Longhua Hospital, Shanghai University of Traditional Chinese Medicine, Shanghai, 20032, China.
J Ethnopharmacol. 2021 Apr 6;269:113669. doi: 10.1016/j.jep.2020.113669. Epub 2020 Dec 15.
Tiao Geng (TG) decoction is a Chinese herbal medicine extract that has been utilized for the treatment of menopausal symptoms for a history of over 30 years. In our previous study, we suggest that TG decoction possibly exerts an anti-apoptotic effect on hypothalamic neurons of ovariectomized rats via the ASK1/MKK7/JNK pathway. Tributyltin chloride (TBTC) causes oxidative damage and induces apoptosis of primary hypothalamic neurons in rats.
The present work aimed to explore the inhibition of TG decoction on TBTC-induced GT1-7 cell apoptosis and its possible molecular mechanism.
The GT1-7 cell line was exposed to TG decoction at diverse doses (31.25, 62.5, 125 μg/mL) for 24 h and later with TBTC (1 mg/L) for 1 h, with 17β-E (100 nM) treatment being the positive control. Then, CCK8 assay was conducted to evaluate cell viability, while flow cytometric analysis was conducted to examine the apoptosis level. Related pathways and differentially expressed proteins were identified by tandem mass tag (TMT)-based quantitative phosphoproteomics. qRT-PCR was carried out to examine mRNA levels of Bax and B-cell lymphoma-2 (Bcl-2). Western blotting was performed to detect the levels of Bax, Bcl-2, c-Jun, c-Jun N-terminal kinase (JNK), Caspase-3 (Casp3), Mitogen-activated protein kinase kinase 7 (MKK7), and apoptosis signal-regulating kinase 1 (ASK1) . Finally, cells were pretreated with SP600125, an inhibitor of JNK, later the expression of JNK and Casp3 was measured.

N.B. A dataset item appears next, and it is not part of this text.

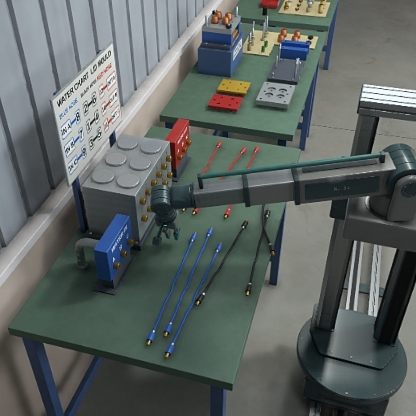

Application of TG decoction mitigated the GT1-7 cell apoptosis and injury caused by TBTC; besides, it inhibited the activation of the ASK1/MKK7/JNK pathway. Moreover, Bcl-2/Bax ratio became higher, and the MKK7, ASK1, Casp3 and c-Jun levels were inhibited. Besides, TG decoction combined with SP600125 (the JNK inhibitor) more significantly inhibited GT1-7 cell apoptosis caused by TBTC.
As discovered from the experiment in this study, TG decoction has a neuroprotective effect, which is achieved through inhibiting the ASK1/MKK7/JNK signal transduction pathway to reduce GT1-7 cell apoptosis.

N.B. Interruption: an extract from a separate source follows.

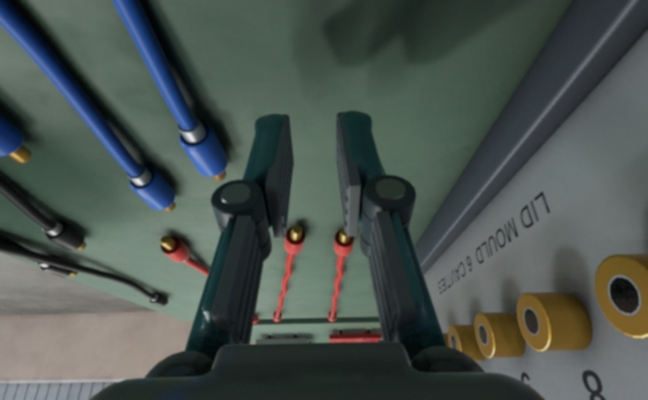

调更(TG)汤是一种中药提取物,已被用于治疗更年期症状超过 30 年。在我们之前的研究中,我们认为 TG 汤可能通过 ASK1/MKK7/JNK 途径对去卵巢大鼠下丘脑神经元发挥抗凋亡作用。三丁基锡氯化物(TBTC)可引起氧化损伤,并诱导大鼠原代下丘脑神经元凋亡。
本研究旨在探讨 TG 汤对 TBTC 诱导的 GT1-7 细胞凋亡的抑制作用及其可能的分子机制。
将 GT1-7 细胞系用不同剂量(31.25、62.5、125μg/ml)的 TG 汤处理 24 小时,然后用 1mg/L 的 TBTC 处理 1 小时,以 100nM 17β-E 处理作为阳性对照。然后,通过 CCK8 测定评估细胞活力,通过流式细胞术分析检测细胞凋亡水平。通过串联质量标签(TMT)定量磷酸蛋白质组学鉴定相关途径和差异表达蛋白。通过 qRT-PCR 检测 Bax 和 B 细胞淋巴瘤-2(Bcl-2)的 mRNA 水平。通过 Western blot 检测 Bax、Bcl-2、c-Jun、c-Jun N 端激酶(JNK)、半胱天冬酶-3(Casp3)、丝裂原活化蛋白激酶激酶 7(MKK7)和凋亡信号调节激酶 1(ASK1)的水平。最后,用 JNK 抑制剂 SP600125 预处理细胞,然后测量 JNK 和 Casp3 的表达。
TG 汤减轻了 TBTC 引起的 GT1-7 细胞凋亡和损伤;此外,它抑制了 ASK1/MKK7/JNK 通路的激活。此外,Bcl-2/Bax 比值升高,MKK7、ASK1、Casp3 和 c-Jun 水平受到抑制。此外,TG 汤与 SP600125(JNK 抑制剂)联合应用可更显著抑制 TBTC 引起的 GT1-7 细胞凋亡。
本研究实验发现,TG 汤具有神经保护作用,通过抑制 ASK1/MKK7/JNK 信号转导通路减少 GT1-7 细胞凋亡来实现。